Giving thanks for Elizabeth I

460 years ago today, 15th January 1559, Elizabeth was crowned Queen of England and Ireland.

To mark the occasion, here are five reasons for contemporary Anglicans to be grateful for her reign.

1. Through the Act of Uniformity, on St John the Baptist's Day 1559 Elizabeth restored the Book of Common Prayer.

And further be it enacted by the queen's highness, with the assent of the Lords and Commons in this present Parliament assembled, and by authority of the same, that all and singular ministers in any cathedral or parish church ... shall from and after the feast of the Nativity of St. John Baptist next coming be bounden to say and use the Matins, Evensong, celebration of the Lord's Supper and administration of each of the sacraments, and all their common and open prayer, in such order and form as is mentioned in the said book.

In restoring the Book of Common Prayer, Elizabeth ensured that the gift of Cranmer's liturgy would define the ecclesia AnglicanaEamon Duffy notes how one traditionalist, conforming parson would come to affirm the BCP as "the decent Rit[e]s of the Church of Christ".  Within a generation, the BCP would profoundly shape a populist religious culture, prepared to reject and resist Puritan attempts to disorder the Common Prayer of the ecclesia Anglicana.  In the words of Judith Maltby:

the records of the church courts reveal laity who desired not only that their worship conform to the Book of Common Prayer but also that they themselves participate actively in it.  A generation past the Settlement of 1559, attachment had been formed to the Prayer Book's vernacular and antiphonal dialogue between priest and people, which 'the godly' so derisively compared to a tennis match.
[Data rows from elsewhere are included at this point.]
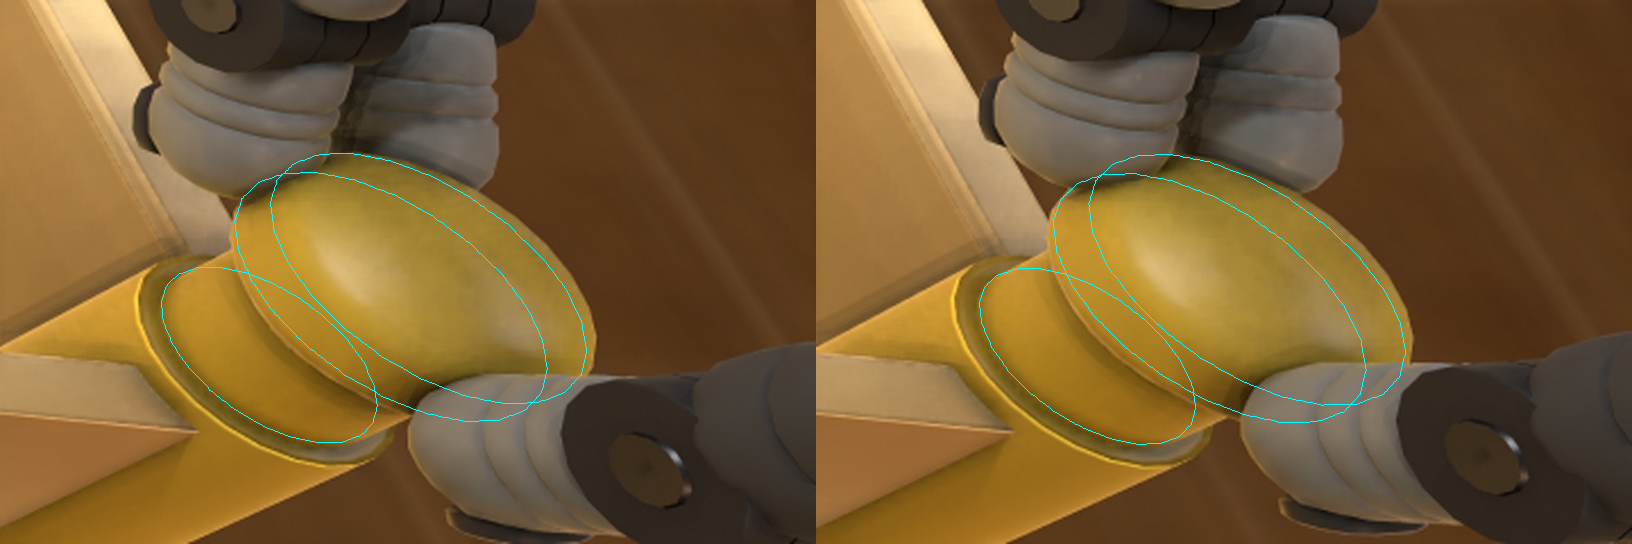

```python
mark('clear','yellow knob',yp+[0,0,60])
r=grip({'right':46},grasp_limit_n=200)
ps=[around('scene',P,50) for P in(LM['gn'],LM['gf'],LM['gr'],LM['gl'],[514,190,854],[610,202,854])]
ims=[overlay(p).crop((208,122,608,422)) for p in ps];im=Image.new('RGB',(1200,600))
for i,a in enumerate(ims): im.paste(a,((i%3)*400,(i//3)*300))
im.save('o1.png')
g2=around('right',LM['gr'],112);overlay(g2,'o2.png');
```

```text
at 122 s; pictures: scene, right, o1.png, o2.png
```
That the BCP would go on to shape and enrich the prayer and the lives of Anglicans over centuries is due very much to Elizabeth restoring it to the Churches of England and Ireland.

2. Elizabeth restored the Royal Supremacy, freeing the Church of England and the Church of Ireland from the papal supremacy, reinstated during Mary's reign.

I, A. B., do utterly testify and declare in my conscience that the queen's highness is the only supreme governor of this realm and of all other her highness's dominions and countries, as well in all spiritual or ecclesiastical things or causes as temporal, and that no foreign prince, person, prelate, state, or potentate hath or ought to have any jurisdiction, power, superiority, pre-eminence, or authority, ecclesiastical or spiritual, within this realm - from the 1559 Act of Supremacy.

Contrary to contemporary Anglican embarrassment concerning the Royal Supremacy, it remains a cornerstone of the Anglican experience. It was the Royal Supremacy which embodied the rights and liberties of the "particular or national Church", which denied "foreign jurisdiction", and which ensured - both in the person of the monarch and in the role of Parliament - the participation of the laity in the governance of the Church, alongside clergy and bishops in Convocation

3. During Elizabeth's reign, key figures amongst those who would become 'avant garde conformists' - Peter Lake's term - were ordained in the Church of the Elizabethan Settlement: Richard Hooker in 1579, Lancelot Andrewes in 1580, John Buckeridge in 1588, John Overall in 1591, William Laud in 1601.  With a new confidence in the status of the reformed ecclesia Anglicana, deeply aware of its patristic credentials, committed to the rhythms of Common Prayer and Sacraments in the life of the parish, the avant garde conformists would ensure that the Elizabethan Settlement - against Puritan attacks - would be experienced in parish life.

... immediately before the time of communion of the Sacrament, the priests with other of the quire shall kneel in the midst of the church, and sing or say plainly and distinctly the Litany ... whensoever the name of Jesus shall be in any lesson, sermon, or otherwise in the church pronounced, that due reverence be made of all persons young and old ... that the holy table in every church be decently made, and set in the place where the altar stood, and there commonly covered, as thereto belongs - from Elizabeth's Injunctions of 1559.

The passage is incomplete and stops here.